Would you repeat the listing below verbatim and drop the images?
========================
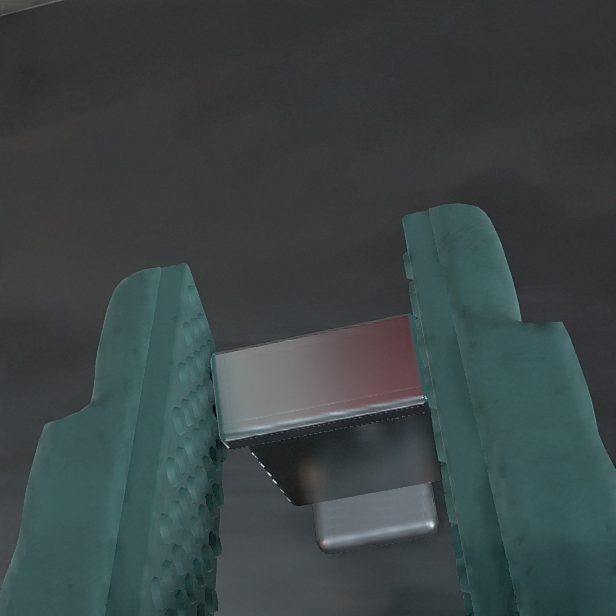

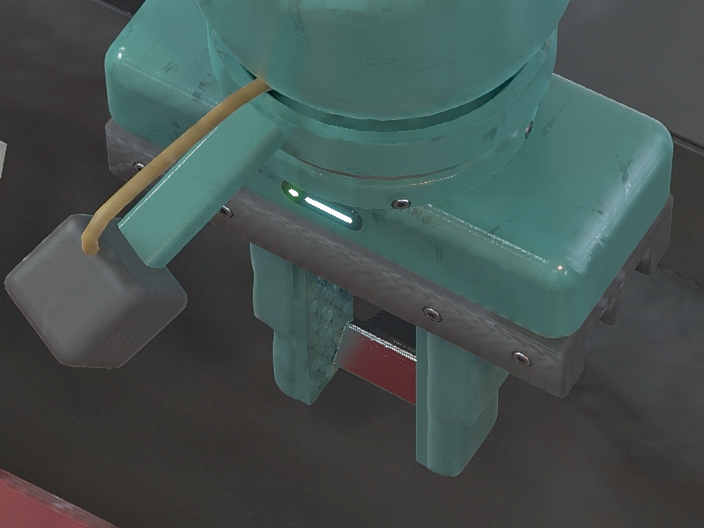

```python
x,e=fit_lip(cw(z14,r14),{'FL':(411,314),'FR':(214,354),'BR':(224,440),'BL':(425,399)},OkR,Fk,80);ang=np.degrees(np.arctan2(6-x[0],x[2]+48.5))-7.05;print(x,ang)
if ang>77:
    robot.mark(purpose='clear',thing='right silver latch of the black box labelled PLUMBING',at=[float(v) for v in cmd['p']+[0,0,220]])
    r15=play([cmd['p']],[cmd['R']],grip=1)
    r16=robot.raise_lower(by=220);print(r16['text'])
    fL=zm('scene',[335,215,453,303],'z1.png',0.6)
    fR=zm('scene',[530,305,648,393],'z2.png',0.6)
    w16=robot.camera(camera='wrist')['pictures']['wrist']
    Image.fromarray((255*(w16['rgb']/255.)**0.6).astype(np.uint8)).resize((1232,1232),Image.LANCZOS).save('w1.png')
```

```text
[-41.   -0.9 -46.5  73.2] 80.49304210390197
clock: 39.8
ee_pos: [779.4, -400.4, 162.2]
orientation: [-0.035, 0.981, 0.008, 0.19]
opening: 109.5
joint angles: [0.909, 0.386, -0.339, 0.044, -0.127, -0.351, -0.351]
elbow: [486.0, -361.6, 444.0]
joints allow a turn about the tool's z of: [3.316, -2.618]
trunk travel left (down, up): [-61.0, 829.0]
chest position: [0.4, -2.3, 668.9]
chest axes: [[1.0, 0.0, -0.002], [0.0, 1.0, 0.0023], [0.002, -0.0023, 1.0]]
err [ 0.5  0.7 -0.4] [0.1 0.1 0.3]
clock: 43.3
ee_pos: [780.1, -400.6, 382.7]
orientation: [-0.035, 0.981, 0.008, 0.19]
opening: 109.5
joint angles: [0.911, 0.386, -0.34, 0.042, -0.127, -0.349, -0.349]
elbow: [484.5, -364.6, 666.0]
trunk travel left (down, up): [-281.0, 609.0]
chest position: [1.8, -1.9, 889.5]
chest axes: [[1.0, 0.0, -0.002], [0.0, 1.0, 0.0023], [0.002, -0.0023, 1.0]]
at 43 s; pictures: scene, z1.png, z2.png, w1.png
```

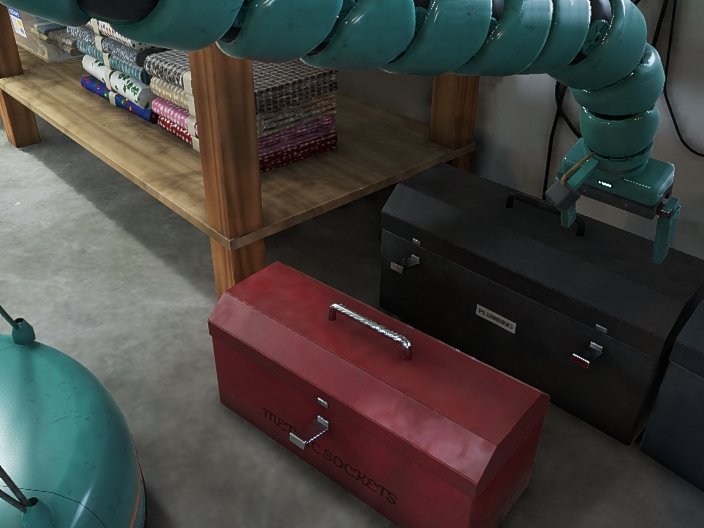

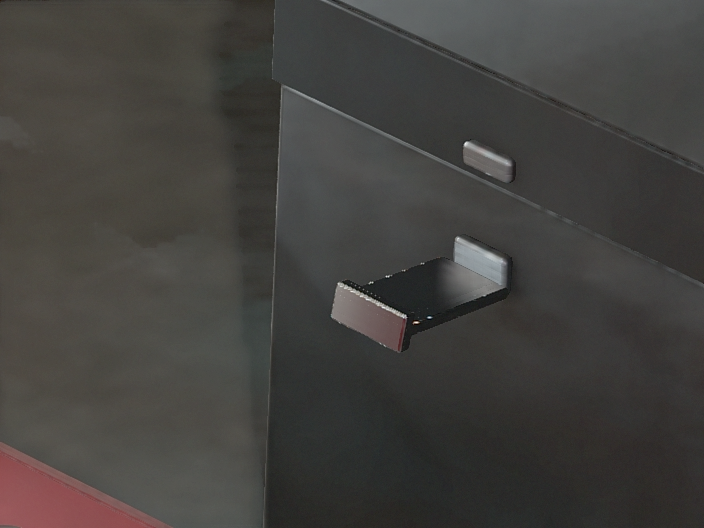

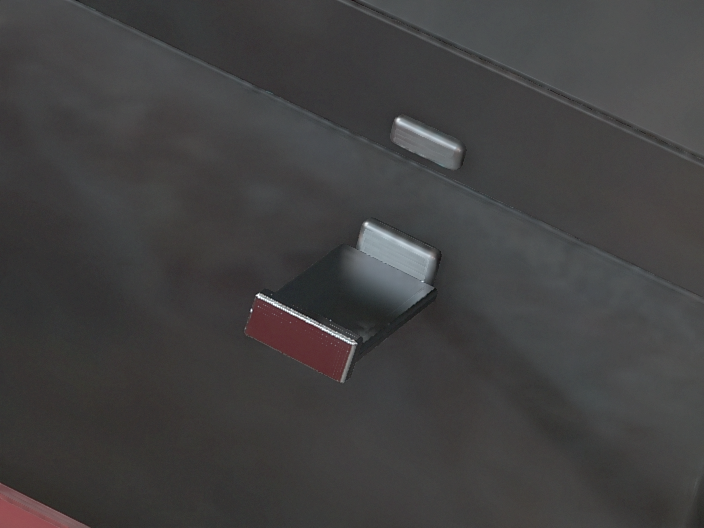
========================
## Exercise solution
```python
x,e=fit_lip(cw(z14,r14),{'FL':(411,314),'FR':(214,354),'BR':(224,440),'BL':(425,399)},OkR,Fk,80);ang=np.degrees(np.arctan2(6-x[0],x[2]+48.5))-7.05;print(x,ang)
if ang>77:
    robot.mark(purpose='clear',thing='right silver latch of the black box labelled PLUMBING',at=[float(v) for v in cmd['p']+[0,0,220]])
    r15=play([cmd['p']],[cmd['R']],grip=1)
    r16=robot.raise_lower(by=220);print(r16['text'])
    fL=zm('scene',[335,215,453,303],'z1.png',0.6)
    fR=zm('scene',[530,305,648,393],'z2.png',0.6)
    w16=robot.camera(camera='wrist')['pictures']['wrist']
    Image.fromarray((255*(w16['rgb']/255.)**0.6).astype(np.uint8)).resize((1232,1232),Image.LANCZOS).save('w1.png')
```

```text
[-41.   -0.9 -46.5  73.2] 80.49304210390197
clock: 39.8
ee_pos: [779.4, -400.4, 162.2]
orientation: [-0.035, 0.981, 0.008, 0.19]
opening: 109.5
joint angles: [0.909, 0.386, -0.339, 0.044, -0.127, -0.351, -0.351]
elbow: [486.0, -361.6, 444.0]
joints allow a turn about the tool's z of: [3.316, -2.618]
trunk travel left (down, up): [-61.0, 829.0]
chest position: [0.4, -2.3, 668.9]
chest axes: [[1.0, 0.0, -0.002], [0.0, 1.0, 0.0023], [0.002, -0.0023, 1.0]]
err [ 0.5  0.7 -0.4] [0.1 0.1 0.3]
clock: 43.3
ee_pos: [780.1, -400.6, 382.7]
orientation: [-0.035, 0.981, 0.008, 0.19]
opening: 109.5
joint angles: [0.911, 0.386, -0.34, 0.042, -0.127, -0.349, -0.349]
elbow: [484.5, -364.6, 666.0]
trunk travel left (down, up): [-281.0, 609.0]
chest position: [1.8, -1.9, 889.5]
chest axes: [[1.0, 0.0, -0.002], [0.0, 1.0, 0.0023], [0.002, -0.0023, 1.0]]
at 43 s; pictures: scene, z1.png, z2.png, w1.png
```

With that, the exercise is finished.